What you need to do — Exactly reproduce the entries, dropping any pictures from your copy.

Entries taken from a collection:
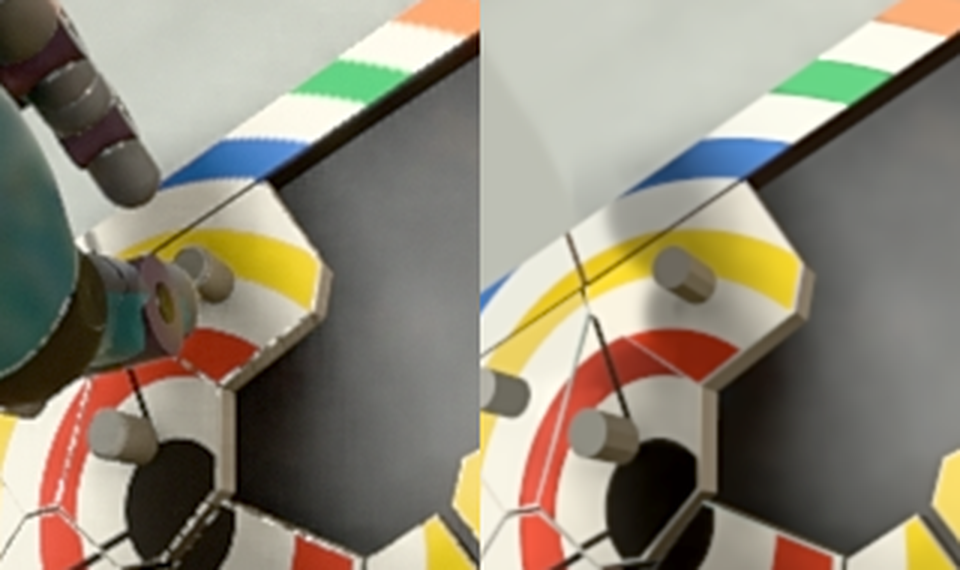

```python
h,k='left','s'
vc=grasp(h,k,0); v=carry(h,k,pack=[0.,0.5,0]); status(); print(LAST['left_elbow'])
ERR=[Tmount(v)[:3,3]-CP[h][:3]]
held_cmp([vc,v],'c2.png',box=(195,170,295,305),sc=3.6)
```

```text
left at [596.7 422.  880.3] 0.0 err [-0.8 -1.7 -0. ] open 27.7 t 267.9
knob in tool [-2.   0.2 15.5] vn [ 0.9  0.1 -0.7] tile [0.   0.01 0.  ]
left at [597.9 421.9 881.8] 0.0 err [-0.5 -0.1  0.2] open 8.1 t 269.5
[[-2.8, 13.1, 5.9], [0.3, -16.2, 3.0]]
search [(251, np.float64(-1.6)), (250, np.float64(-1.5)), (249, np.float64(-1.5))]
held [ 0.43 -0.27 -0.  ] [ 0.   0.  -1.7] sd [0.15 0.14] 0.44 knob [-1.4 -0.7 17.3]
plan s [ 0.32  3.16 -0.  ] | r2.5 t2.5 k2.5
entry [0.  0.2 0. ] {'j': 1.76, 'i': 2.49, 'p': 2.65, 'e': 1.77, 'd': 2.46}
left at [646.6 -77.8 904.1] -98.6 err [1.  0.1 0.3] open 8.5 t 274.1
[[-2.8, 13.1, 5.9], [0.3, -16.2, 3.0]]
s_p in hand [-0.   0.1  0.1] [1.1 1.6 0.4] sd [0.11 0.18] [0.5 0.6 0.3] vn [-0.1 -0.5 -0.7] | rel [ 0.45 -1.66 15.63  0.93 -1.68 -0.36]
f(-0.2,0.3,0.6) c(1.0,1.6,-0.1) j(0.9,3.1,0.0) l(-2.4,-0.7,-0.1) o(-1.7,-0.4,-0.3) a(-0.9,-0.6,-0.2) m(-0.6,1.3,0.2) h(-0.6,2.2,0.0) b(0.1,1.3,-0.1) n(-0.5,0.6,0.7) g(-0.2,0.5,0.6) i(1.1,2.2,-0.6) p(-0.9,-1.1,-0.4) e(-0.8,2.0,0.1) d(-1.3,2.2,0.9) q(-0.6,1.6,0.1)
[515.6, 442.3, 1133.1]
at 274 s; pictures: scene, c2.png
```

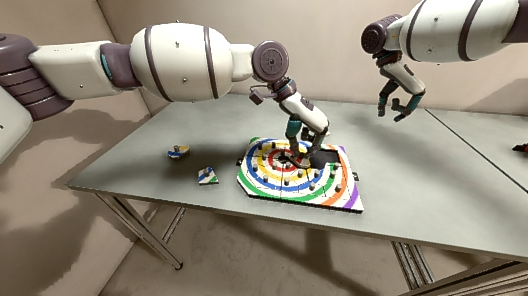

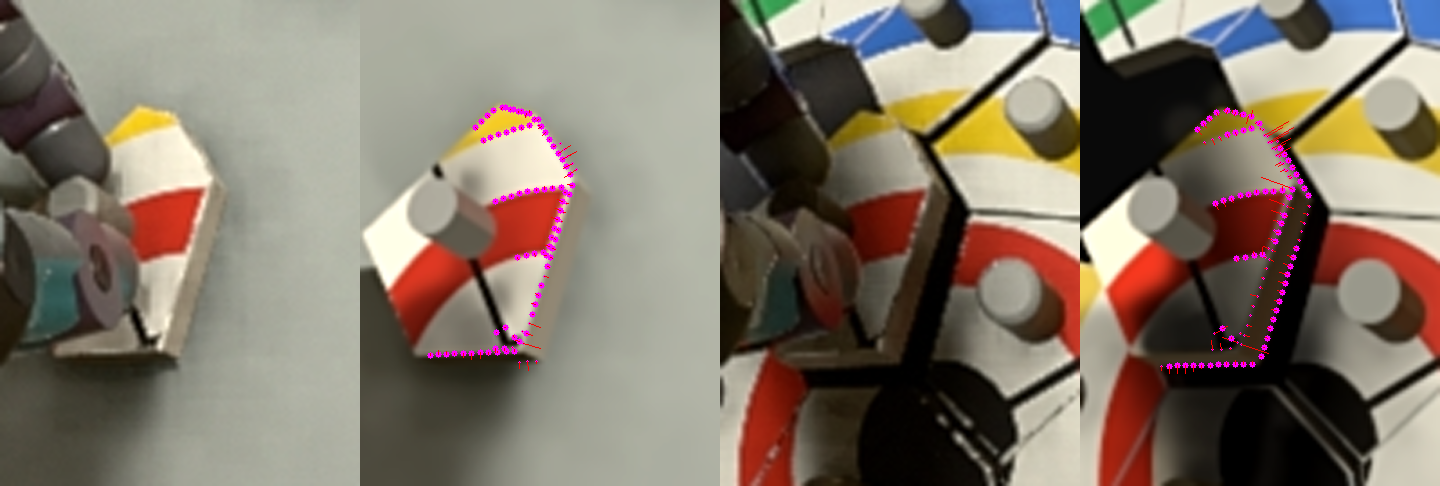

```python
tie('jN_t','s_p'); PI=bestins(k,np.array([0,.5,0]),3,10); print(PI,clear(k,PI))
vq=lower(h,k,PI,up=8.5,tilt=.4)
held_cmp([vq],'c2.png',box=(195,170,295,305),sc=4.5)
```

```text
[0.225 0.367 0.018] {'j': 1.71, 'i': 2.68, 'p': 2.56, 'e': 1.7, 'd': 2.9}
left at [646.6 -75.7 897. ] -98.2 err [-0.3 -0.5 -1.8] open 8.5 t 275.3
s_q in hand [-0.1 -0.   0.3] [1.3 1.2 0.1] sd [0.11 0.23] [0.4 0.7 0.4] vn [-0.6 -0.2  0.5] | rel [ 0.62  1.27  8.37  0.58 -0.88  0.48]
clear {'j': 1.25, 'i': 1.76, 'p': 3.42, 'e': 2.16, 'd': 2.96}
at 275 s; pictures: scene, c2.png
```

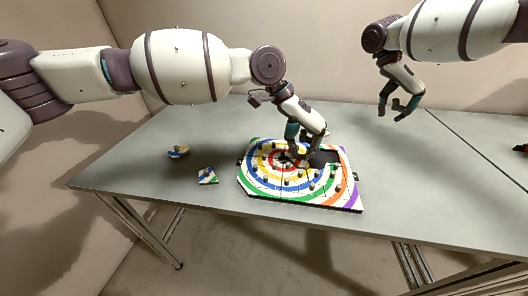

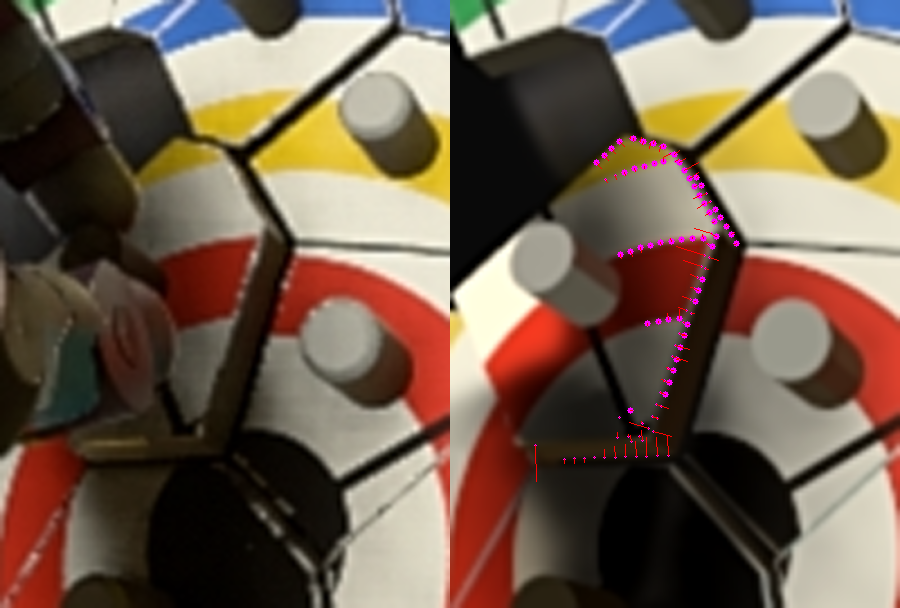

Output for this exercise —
```python
h,k='left','s'
vc=grasp(h,k,0); v=carry(h,k,pack=[0.,0.5,0]); status(); print(LAST['left_elbow'])
ERR=[Tmount(v)[:3,3]-CP[h][:3]]
held_cmp([vc,v],'c2.png',box=(195,170,295,305),sc=3.6)
```

```text
left at [596.7 422.  880.3] 0.0 err [-0.8 -1.7 -0. ] open 27.7 t 267.9
knob in tool [-2.   0.2 15.5] vn [ 0.9  0.1 -0.7] tile [0.   0.01 0.  ]
left at [597.9 421.9 881.8] 0.0 err [-0.5 -0.1  0.2] open 8.1 t 269.5
[[-2.8, 13.1, 5.9], [0.3, -16.2, 3.0]]
search [(251, np.float64(-1.6)), (250, np.float64(-1.5)), (249, np.float64(-1.5))]
held [ 0.43 -0.27 -0.  ] [ 0.   0.  -1.7] sd [0.15 0.14] 0.44 knob [-1.4 -0.7 17.3]
plan s [ 0.32  3.16 -0.  ] | r2.5 t2.5 k2.5
entry [0.  0.2 0. ] {'j': 1.76, 'i': 2.49, 'p': 2.65, 'e': 1.77, 'd': 2.46}
left at [646.6 -77.8 904.1] -98.6 err [1.  0.1 0.3] open 8.5 t 274.1
[[-2.8, 13.1, 5.9], [0.3, -16.2, 3.0]]
s_p in hand [-0.   0.1  0.1] [1.1 1.6 0.4] sd [0.11 0.18] [0.5 0.6 0.3] vn [-0.1 -0.5 -0.7] | rel [ 0.45 -1.66 15.63  0.93 -1.68 -0.36]
f(-0.2,0.3,0.6) c(1.0,1.6,-0.1) j(0.9,3.1,0.0) l(-2.4,-0.7,-0.1) o(-1.7,-0.4,-0.3) a(-0.9,-0.6,-0.2) m(-0.6,1.3,0.2) h(-0.6,2.2,0.0) b(0.1,1.3,-0.1) n(-0.5,0.6,0.7) g(-0.2,0.5,0.6) i(1.1,2.2,-0.6) p(-0.9,-1.1,-0.4) e(-0.8,2.0,0.1) d(-1.3,2.2,0.9) q(-0.6,1.6,0.1)
[515.6, 442.3, 1133.1]
at 274 s; pictures: scene, c2.png
```



```python
tie('jN_t','s_p'); PI=bestins(k,np.array([0,.5,0]),3,10); print(PI,clear(k,PI))
vq=lower(h,k,PI,up=8.5,tilt=.4)
held_cmp([vq],'c2.png',box=(195,170,295,305),sc=4.5)
```

```text
[0.225 0.367 0.018] {'j': 1.71, 'i': 2.68, 'p': 2.56, 'e': 1.7, 'd': 2.9}
left at [646.6 -75.7 897. ] -98.2 err [-0.3 -0.5 -1.8] open 8.5 t 275.3
s_q in hand [-0.1 -0.   0.3] [1.3 1.2 0.1] sd [0.11 0.23] [0.4 0.7 0.4] vn [-0.6 -0.2  0.5] | rel [ 0.62  1.27  8.37  0.58 -0.88  0.48]
clear {'j': 1.25, 'i': 1.76, 'p': 3.42, 'e': 2.16, 'd': 2.96}
at 275 s; pictures: scene, c2.png
```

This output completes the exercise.